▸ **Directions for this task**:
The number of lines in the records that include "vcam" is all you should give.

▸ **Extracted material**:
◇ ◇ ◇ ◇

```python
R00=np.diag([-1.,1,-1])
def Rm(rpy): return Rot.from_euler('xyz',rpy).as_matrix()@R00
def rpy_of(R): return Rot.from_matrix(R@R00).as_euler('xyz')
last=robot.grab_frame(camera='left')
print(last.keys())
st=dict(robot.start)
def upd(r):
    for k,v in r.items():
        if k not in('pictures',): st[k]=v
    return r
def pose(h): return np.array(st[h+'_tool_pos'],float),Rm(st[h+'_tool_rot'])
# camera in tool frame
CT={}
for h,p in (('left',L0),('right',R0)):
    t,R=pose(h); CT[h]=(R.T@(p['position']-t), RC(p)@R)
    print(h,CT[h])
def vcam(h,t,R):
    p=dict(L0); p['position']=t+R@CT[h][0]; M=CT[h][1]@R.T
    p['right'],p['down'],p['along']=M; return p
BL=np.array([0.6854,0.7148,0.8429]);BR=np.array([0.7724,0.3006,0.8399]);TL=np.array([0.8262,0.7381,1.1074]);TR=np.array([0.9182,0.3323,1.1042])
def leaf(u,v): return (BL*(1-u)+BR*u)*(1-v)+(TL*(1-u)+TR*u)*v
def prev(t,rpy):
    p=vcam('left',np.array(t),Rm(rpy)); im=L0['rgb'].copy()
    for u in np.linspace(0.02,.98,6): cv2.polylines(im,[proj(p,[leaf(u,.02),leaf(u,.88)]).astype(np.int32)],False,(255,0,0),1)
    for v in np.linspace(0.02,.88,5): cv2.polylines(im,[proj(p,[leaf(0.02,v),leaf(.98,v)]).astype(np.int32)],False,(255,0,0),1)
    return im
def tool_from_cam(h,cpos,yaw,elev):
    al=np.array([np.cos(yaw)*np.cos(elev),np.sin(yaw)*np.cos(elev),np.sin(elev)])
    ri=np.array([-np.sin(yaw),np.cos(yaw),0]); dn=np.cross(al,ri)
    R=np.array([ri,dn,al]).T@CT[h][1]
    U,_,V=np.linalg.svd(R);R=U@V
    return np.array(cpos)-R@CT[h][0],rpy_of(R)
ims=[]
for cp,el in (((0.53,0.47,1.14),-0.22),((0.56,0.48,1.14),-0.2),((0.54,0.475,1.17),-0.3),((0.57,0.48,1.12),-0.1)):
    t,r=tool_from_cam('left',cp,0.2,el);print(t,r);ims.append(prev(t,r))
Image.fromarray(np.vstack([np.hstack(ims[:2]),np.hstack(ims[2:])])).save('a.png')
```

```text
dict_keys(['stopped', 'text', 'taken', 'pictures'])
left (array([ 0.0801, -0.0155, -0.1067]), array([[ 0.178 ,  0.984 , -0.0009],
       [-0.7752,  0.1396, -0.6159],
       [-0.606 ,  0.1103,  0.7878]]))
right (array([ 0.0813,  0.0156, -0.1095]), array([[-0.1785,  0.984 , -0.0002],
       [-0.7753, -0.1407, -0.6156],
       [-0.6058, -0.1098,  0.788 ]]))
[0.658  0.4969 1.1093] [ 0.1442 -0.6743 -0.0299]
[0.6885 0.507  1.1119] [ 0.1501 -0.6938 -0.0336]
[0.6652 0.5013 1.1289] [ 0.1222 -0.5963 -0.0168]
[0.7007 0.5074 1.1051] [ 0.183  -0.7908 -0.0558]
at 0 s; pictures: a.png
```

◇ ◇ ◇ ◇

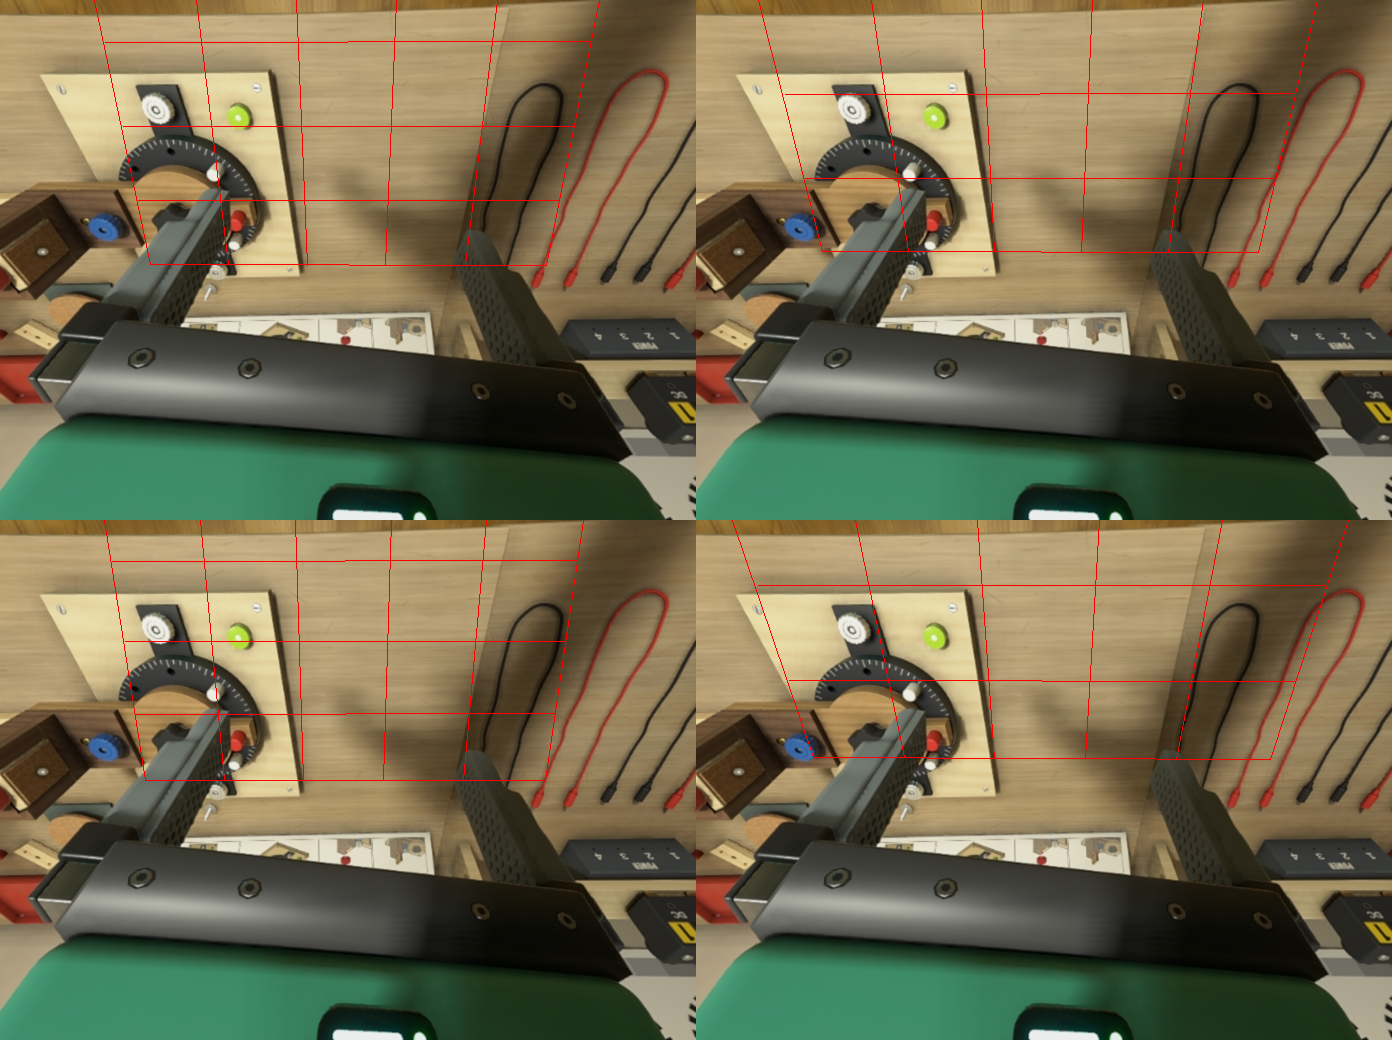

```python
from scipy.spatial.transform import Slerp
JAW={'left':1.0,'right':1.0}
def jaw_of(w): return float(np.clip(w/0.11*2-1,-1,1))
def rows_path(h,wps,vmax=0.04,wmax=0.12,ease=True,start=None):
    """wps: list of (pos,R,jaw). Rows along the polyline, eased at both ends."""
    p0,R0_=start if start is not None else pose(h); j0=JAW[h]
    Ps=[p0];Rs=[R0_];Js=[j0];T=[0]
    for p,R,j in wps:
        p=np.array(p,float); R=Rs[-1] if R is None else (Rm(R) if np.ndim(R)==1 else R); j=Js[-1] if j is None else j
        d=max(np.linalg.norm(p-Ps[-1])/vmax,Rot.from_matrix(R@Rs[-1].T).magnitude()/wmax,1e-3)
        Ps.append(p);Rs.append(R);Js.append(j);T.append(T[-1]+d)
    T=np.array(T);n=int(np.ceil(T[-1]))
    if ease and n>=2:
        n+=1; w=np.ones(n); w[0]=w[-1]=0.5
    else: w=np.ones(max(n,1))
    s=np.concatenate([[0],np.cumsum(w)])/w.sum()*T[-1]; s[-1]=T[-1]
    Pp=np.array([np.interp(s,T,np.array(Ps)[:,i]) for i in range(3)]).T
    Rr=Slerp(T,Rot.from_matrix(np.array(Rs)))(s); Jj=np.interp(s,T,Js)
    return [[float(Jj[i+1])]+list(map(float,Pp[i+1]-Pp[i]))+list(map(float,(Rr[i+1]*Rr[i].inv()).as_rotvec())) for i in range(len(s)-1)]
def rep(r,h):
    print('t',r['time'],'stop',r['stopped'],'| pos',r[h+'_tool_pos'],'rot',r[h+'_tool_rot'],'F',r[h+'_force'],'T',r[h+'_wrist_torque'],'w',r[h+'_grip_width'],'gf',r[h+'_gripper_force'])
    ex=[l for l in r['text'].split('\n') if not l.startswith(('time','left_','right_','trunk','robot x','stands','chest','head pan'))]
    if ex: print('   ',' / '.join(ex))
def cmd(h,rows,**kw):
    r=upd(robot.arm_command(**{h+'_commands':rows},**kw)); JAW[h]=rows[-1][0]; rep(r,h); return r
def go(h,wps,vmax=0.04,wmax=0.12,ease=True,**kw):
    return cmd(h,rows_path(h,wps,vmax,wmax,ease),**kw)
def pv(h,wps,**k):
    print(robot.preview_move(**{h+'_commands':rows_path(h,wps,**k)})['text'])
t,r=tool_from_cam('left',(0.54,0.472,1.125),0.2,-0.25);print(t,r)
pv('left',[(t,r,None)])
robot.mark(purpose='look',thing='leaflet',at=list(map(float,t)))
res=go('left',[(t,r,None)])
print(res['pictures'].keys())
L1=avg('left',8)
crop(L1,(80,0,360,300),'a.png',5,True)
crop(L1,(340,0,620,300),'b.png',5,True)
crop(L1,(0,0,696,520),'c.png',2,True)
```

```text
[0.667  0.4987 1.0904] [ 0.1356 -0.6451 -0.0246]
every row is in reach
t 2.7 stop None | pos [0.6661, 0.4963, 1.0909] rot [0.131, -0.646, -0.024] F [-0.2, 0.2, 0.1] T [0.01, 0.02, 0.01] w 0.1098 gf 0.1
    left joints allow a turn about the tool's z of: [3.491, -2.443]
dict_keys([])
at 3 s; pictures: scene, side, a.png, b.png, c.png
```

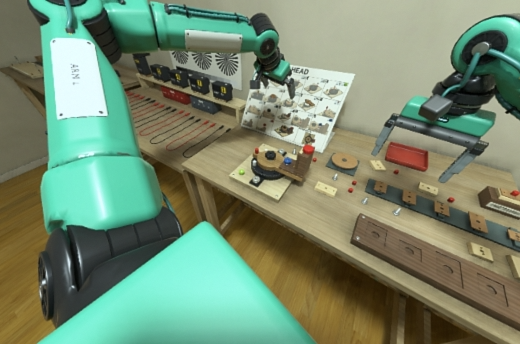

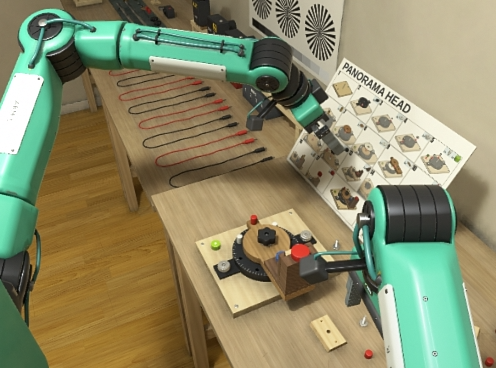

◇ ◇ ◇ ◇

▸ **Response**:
2